Les performances psychométriques d’une échelle de
suivi doivent être élevées, et notamment la fiabilité de
l’échelle qui traduira sa stabilité ou sa reproductibilité
même en condition de mesures répétées. La validité de
l’échelle traduit le degré avec lequel l’échelle mesure
ce qu’elle doit mesurer. Elle s’évalue par les corrélations entre les scores mesurés et d’autres paramètres
évaluables, comme par exemple la pression de repos
du SIO, l’exposition acide de l’œsophage, des scores
de qualité de vie. La réactivité traduit l’aptitude de
l’échelle à détecter des changements modestes de la
symptomatologie, et ce dans les délais les plus courts
possibles (ce qui dépend à nouveau de la fréquence
d’échantillonnage).
Le développement d’une échelle de suivi des symptômes chez les malades ayant un RGO est donc un travail
particulièrement lourd, et jusqu’à maintenant aucune
des échelles proposées ne permettait de satisfaire
l’ensemble des caractéristiques identifiées dans le
tableau 1.
La mise au point selon une approche originale (CTT) de
l’échelle ReQuest™ semble remplir la plupart de ces
caractéristiques.
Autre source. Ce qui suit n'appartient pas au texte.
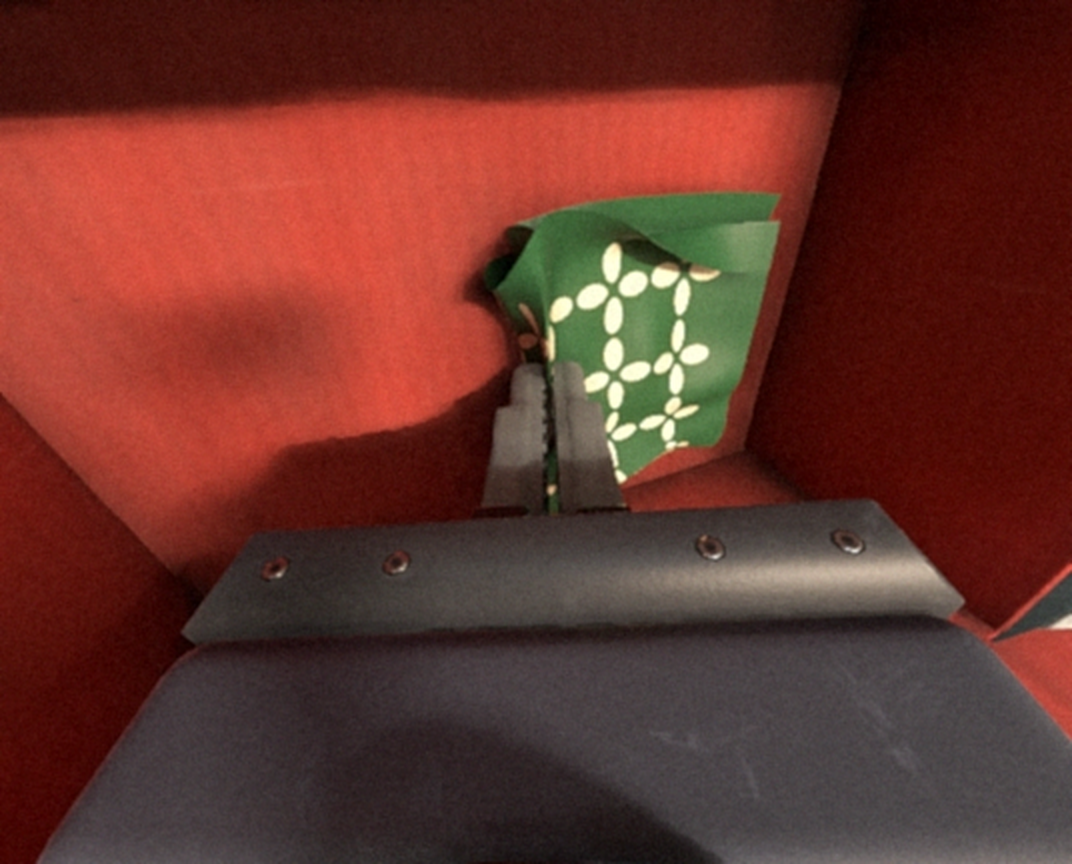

L’échelle ReQuest™ a été développée
en mettant dans un modèle mathématique tous les
symptômes qui peuvent être présents chez les malades
ayant un RGO. Les données concernant cette nouvelle
échelle ont été revues et détaillées par des membres du
consortium CRITERE, et font l’objet de l’article publié
dans ce numéro par Philippe Ducrotté et Frank Zerbib.
Nous espérons qu’elle fournira ainsi l’accès à ce nouvel outil et son utilisation pour les futures études consacrées au RGO, notamment dans sa forme non érosive.